Maternal oral hygiene impacts both a woman and her baby
November 18, 2019
Women who are pregnant usually require multiple trips to a medical provider to ensure a safe and health pregnancy. Pregnant women and the providers who care for them should also prioritize the pregnant woman’s oral health, which can be just as critical as physical health when pregnant. When a woman is pregnant, she deals with many changes mentally and physically, one of which can be in her mouth, resulting in sore and/or infected gums, loose teeth, and an increased presence of cavities.
Some studies have suggested that oral disease during pregnancy can lead to poor infant outcomes. And women who practice optimal oral hygiene during pregnancy may decrease the amount of caries-producing oral bacteria transmitted to their baby during common parenting behavior, such as sharing spoons or cleaning pacifiers. Moreover, dental care is considered safe – and doctor recommended – during pregnancy; the benefits far outweigh the risks for both the mother and baby, and put them on a path to continued dental health.
Experts recommend at least one dental check-up during pregnancy. Yet in California, although 53 percent of pregnant women report a dental problem, only 42 percent visited a dentist during the course of their pregnancy. For women who are pregnant and enrolled in Medi-Cal, the state does not collect data on women receiving dental services. As a result, we don’t have a true understanding of who is receiving these services, and more importantly, are unable to determine if there are any issues related to access, including whether there are disparities that exist based on race/ethnicity, geographic setting (rural v. urban settings, for example), or other factors. To learn more about the importance of overall maternal health, please read this blog post.
Access to Oral Health Care is Improving
Through a combination of state and local oral health programs, pregnant women are increasingly able to access oral health care services. For example, through a Health Resources and Services Administration federal grant, Sonoma County participated in the Perinatal Infant Oral Health Quality Improvement (QI) initiative, where staff at participating community health centers performed QI practices with the goal of improving access to and quality of dental care received by expectant mothers and infants.
Several local oral health programs have established or are seeking to establish screening and preventive services offered at Women, Infants and Children sites and to link women who are pregnant and/or their young children to dental treatment if needed. Yet others are convening OB/GYNs and dental providers to address commonly held myths about women who are pregnant receiving dental care in order to foster more intentional collaboration among the medical and dental fields.

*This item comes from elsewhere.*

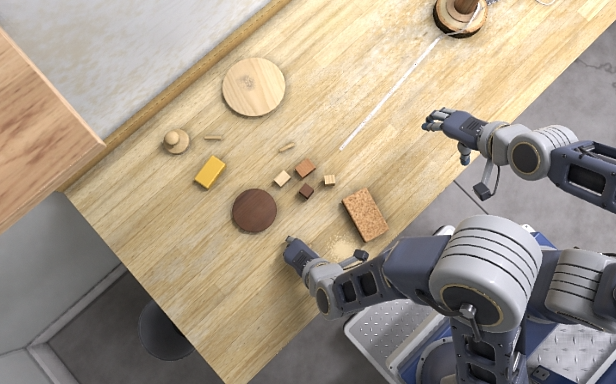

Additionally, women who are pregnant and enrolled in Medi-Cal also have access to dental services. The Smile, California campaign seeks to educate Medi-Cal members and providers about the importance of oral health to overall health, the services covered by Medi-Cal, and how to find a provider.
But More Can be Done to Ensure 100% Participation
Improving data collection among pregnant women enrolled in Medi-Cal is an important step to identifying and eliminating barriers and ensuring equitable access to oral health care.

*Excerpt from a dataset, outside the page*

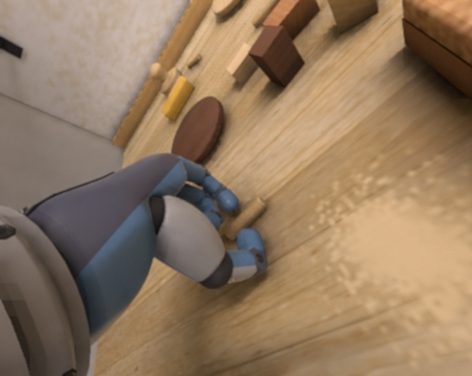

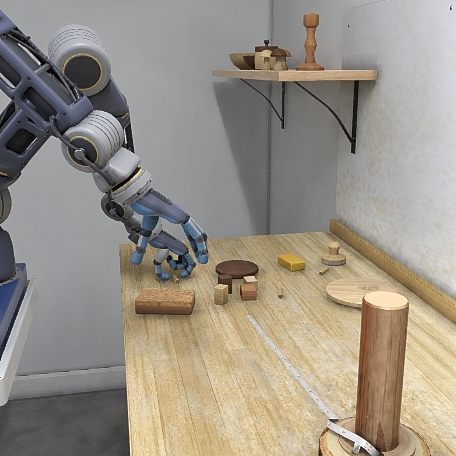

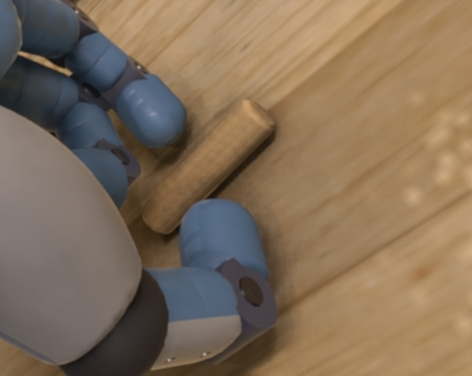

Additionally, stronger integration and collaboration among medical and dental providers can help to address and bridge any divides that may exist, and increased education among the medical and dental fields, as well as coordination to ensure that pregnant women understand the relationship of oral health to their overall health – and their baby’s health – is critical to providing a foundation of oral health for the future.
In an ideal California, all children will reach the age of three being cavity free, based in large part on their mothers having established good oral health hygiene habits during pregnancy, and understanding the importance of preventive services for themselves and their children as they grow. This can only be possible, however, if the state commits to investing in current oral health programs and services, so that they are available to all babies, children and families that need them.